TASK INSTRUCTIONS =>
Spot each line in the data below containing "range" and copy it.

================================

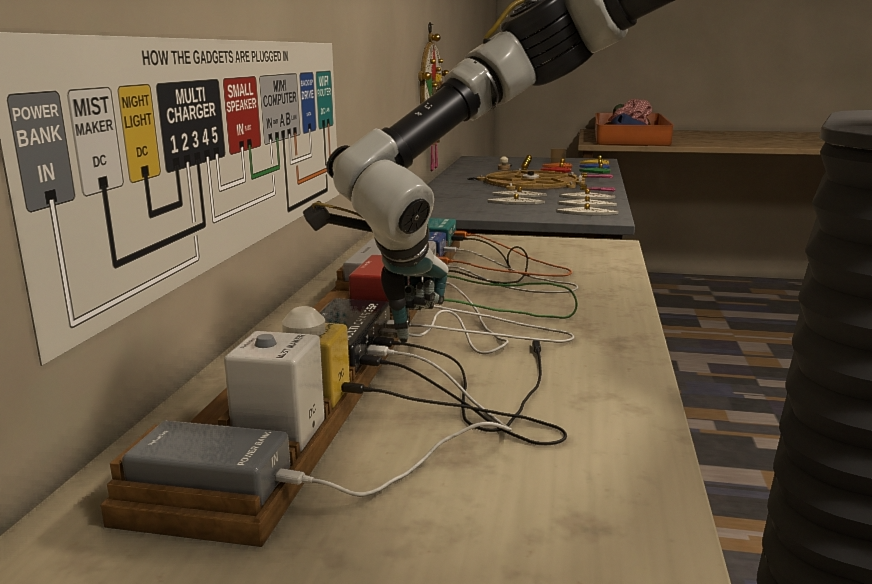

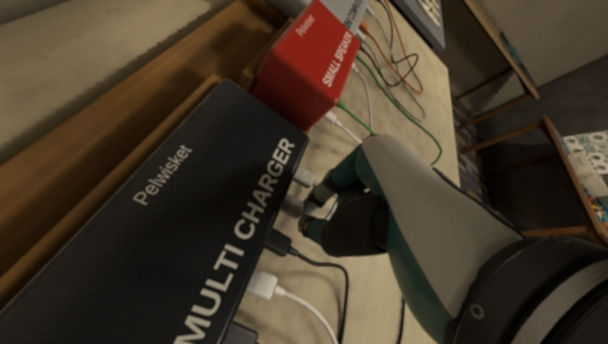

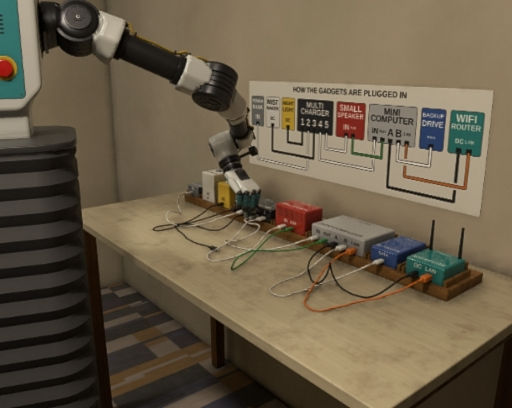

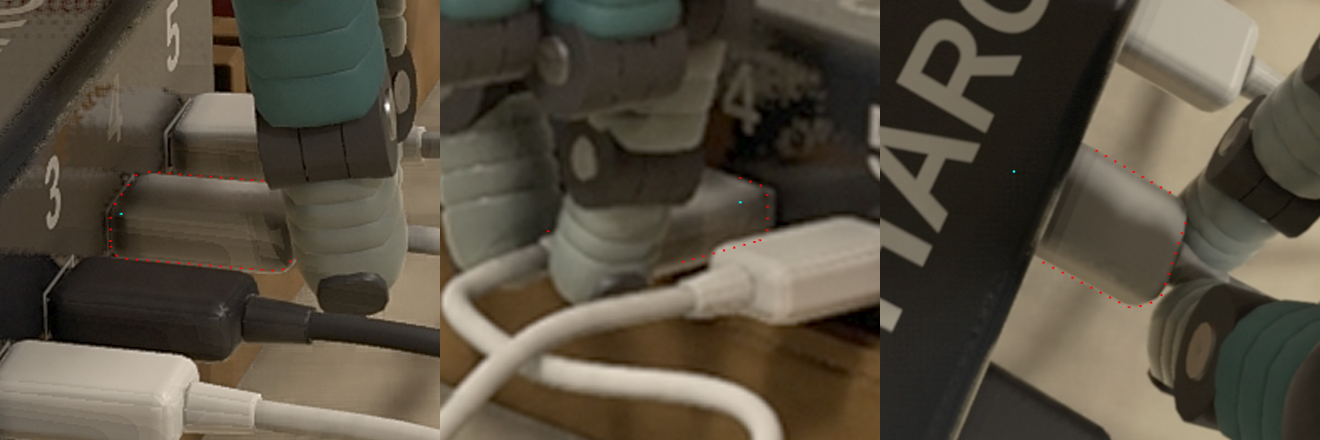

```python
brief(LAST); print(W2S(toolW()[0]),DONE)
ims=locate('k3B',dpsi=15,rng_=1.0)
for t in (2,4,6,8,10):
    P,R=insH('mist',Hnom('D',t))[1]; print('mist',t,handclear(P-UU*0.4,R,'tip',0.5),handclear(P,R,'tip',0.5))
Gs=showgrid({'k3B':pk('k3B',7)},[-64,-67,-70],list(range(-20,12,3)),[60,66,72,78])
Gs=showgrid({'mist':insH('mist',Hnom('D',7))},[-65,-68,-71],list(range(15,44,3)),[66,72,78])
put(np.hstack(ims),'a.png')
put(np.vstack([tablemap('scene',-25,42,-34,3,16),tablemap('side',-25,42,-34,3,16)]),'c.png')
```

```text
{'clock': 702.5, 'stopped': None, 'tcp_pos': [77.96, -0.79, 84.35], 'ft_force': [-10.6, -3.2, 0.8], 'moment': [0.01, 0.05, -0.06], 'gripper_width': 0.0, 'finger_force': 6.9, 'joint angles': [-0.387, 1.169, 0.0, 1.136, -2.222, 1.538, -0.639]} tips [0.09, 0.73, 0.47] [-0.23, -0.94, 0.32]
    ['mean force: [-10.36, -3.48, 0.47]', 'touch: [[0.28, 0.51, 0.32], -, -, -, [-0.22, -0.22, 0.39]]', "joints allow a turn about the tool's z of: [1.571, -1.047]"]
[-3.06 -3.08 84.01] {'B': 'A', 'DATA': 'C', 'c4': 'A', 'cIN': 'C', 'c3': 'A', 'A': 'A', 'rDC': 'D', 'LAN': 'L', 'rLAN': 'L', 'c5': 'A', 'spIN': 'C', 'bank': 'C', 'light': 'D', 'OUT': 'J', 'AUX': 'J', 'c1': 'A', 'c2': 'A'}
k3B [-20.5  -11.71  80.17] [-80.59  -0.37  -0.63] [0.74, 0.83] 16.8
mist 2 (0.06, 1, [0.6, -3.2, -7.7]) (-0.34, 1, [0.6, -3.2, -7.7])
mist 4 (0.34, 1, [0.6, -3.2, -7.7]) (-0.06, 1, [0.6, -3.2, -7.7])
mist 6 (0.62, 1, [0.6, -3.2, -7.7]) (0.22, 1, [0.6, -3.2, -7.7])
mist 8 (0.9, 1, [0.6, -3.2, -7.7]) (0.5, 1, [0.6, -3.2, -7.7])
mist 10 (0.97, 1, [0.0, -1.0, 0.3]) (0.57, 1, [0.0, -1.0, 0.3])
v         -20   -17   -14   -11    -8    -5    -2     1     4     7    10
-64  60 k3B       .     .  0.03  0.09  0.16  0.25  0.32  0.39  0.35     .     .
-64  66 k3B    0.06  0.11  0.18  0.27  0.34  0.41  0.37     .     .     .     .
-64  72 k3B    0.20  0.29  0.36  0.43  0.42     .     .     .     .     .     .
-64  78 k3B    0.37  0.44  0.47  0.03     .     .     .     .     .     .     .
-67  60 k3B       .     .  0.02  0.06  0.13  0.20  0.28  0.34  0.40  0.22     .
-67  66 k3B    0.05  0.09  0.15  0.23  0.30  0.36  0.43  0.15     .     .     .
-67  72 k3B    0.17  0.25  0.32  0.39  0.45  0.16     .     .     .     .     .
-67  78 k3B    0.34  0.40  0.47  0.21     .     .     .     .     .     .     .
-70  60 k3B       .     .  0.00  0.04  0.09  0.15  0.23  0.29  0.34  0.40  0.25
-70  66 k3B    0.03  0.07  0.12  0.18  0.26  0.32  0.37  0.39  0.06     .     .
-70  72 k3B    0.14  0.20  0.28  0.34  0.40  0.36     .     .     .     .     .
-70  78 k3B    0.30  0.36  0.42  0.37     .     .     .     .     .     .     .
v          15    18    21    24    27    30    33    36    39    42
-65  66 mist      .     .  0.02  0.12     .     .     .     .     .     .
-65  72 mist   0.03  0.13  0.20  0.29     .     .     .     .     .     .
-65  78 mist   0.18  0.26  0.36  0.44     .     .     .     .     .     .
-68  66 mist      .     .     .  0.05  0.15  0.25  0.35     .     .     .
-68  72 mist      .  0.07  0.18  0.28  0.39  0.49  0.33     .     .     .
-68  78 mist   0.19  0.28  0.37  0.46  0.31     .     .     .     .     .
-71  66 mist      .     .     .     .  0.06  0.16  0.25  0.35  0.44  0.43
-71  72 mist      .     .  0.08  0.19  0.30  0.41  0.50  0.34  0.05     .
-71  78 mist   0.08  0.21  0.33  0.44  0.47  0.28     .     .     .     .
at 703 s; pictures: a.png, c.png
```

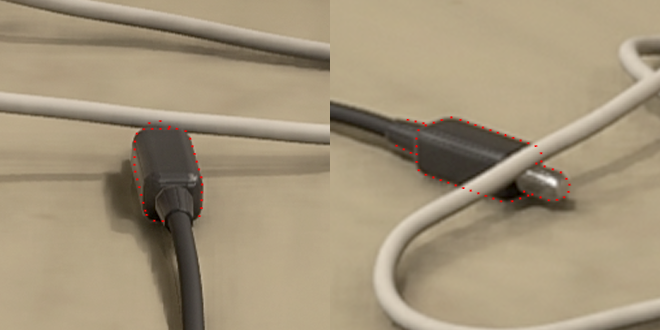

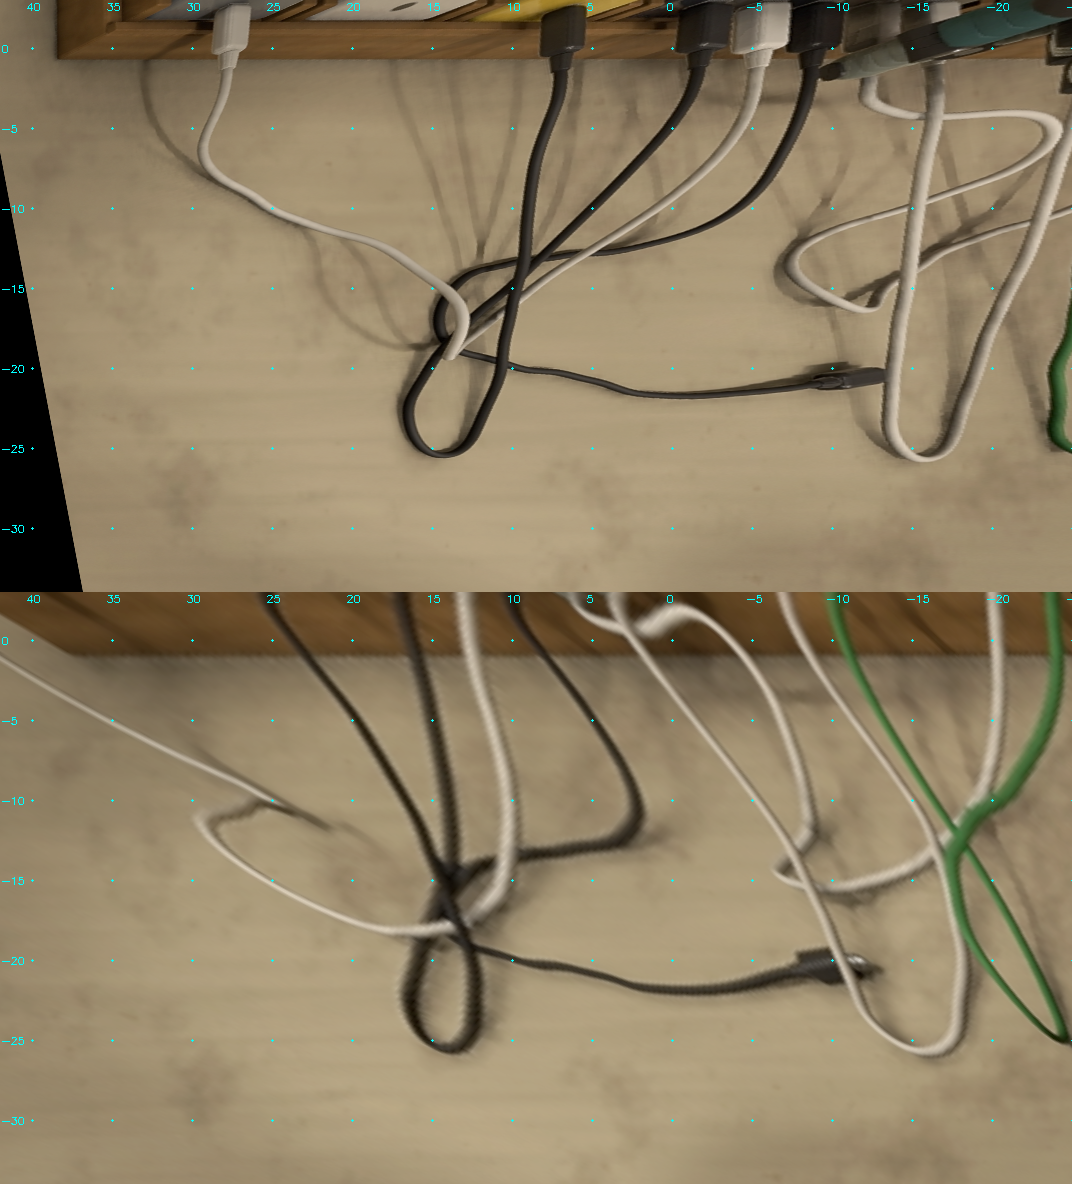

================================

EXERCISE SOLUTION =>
Gs=showgrid({'k3B':pk('k3B',7)},[-64,-67,-70],list(range(-20,12,3)),[60,66,72,78])
Gs=showgrid({'mist':insH('mist',Hnom('D',7))},[-65,-68,-71],list(range(15,44,3)),[66,72,78])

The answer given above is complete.